You'd probably appreciate Jacques Barzun's magnum opus, From Dawn to Decadence, which discusses modernism. Barzun didn't like it much more than you do. He argued that Western civilization has outbursts of primitivism, where people try to simplify existing dogmas and get back to reality. Some of his examples were the Protestant Reformation, the French Revolution, and (as your post points out) modernism.

Will said...

"to the degree technology advances in a given civilization, artistic technical virtuosity tends to decline."

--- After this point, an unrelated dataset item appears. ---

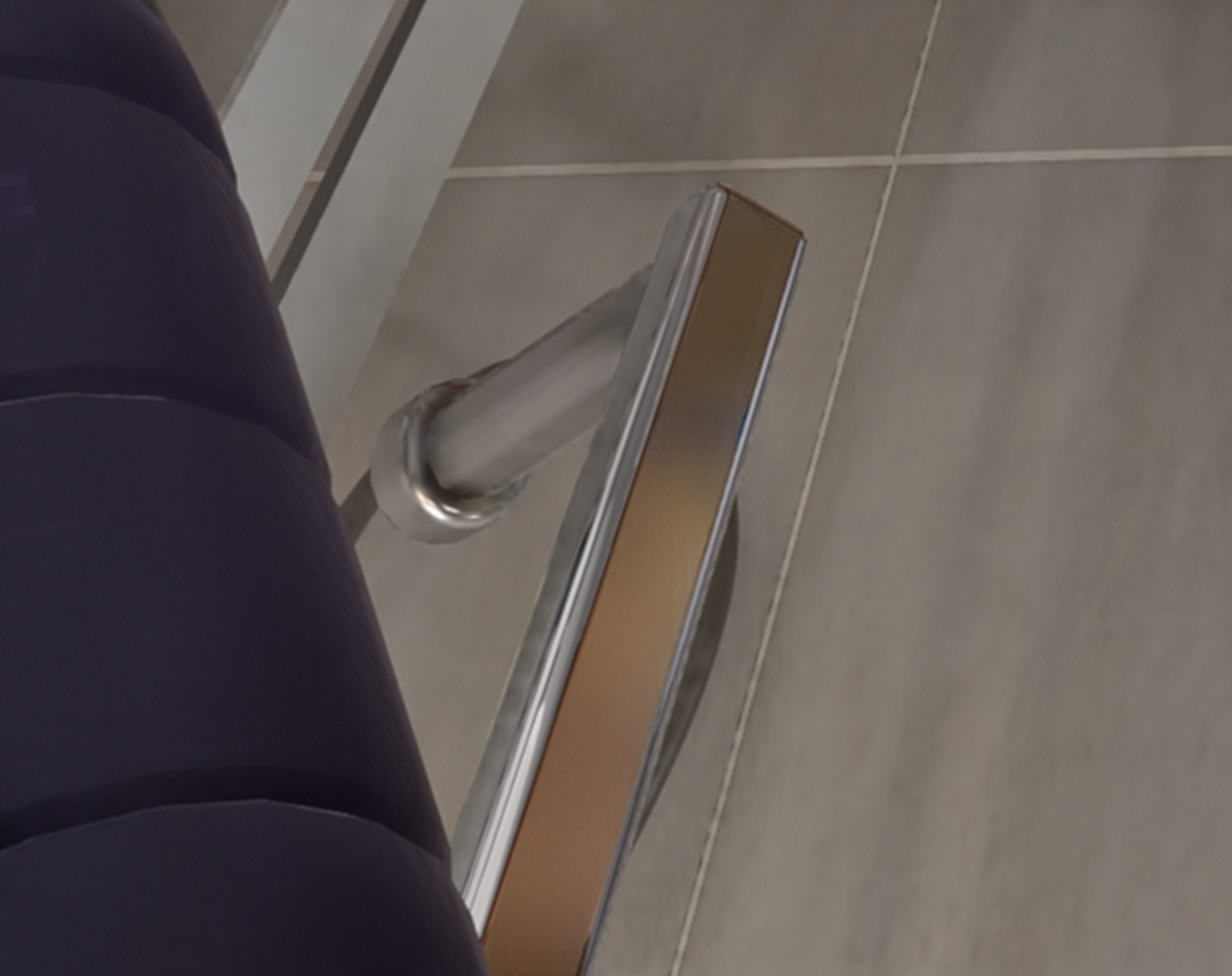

This statement totally fails to take The Second Empire into account. One of he most corrupt and morally decadent chapters in European history, the French nevertheless engineered the Suez canal, the great iron skeletons of the Eiffel Tower, the crystal palaces, and the vast railroad track and station system that brought the country together and united it with the rest of Europe. Then there was the massive Paris Sewer System, technical marvel and world's most unlikely tourist attraction.

There was also the Paris Opera of Monsieur Garnier, the rebuilding of Paris into the City of Light with the grand boulevards, and grand buildings; there was painting, sculpture, couture, grand opera, opera-comique, Balzac, Dumas father and son, cuisine as art, and the Statue of Liberty among all of Bartholdi's other output -- it was a tremendous outpouring of virtuosity in art at a moment of tremendous technical advance.

mkf said...

hubbard: thanks, i'll check it out. and while i can totally understand why this post would lead you to believe i'm not a fan of modernism, the truth is, it's more of a love/hate thing for me. more to come.

will: thanks for busting my balls--i'm waiting for noblesavage to pile on, and then i'll address you both ;)

Will said...

You're more than welcome, Mike, any time! :-)

byzantine boy said...

The answer is simple .

Art in the renaissance , baroque , etc , was all about the revival of the human spirit as it was poised in the infinite potentiality of the Divine . Gothic architects pointed to heaven , Baroque architects raised us there with their amazing designs . The true reason why art has declined is because the mode of reduction is COMPARTMENTALIZATION .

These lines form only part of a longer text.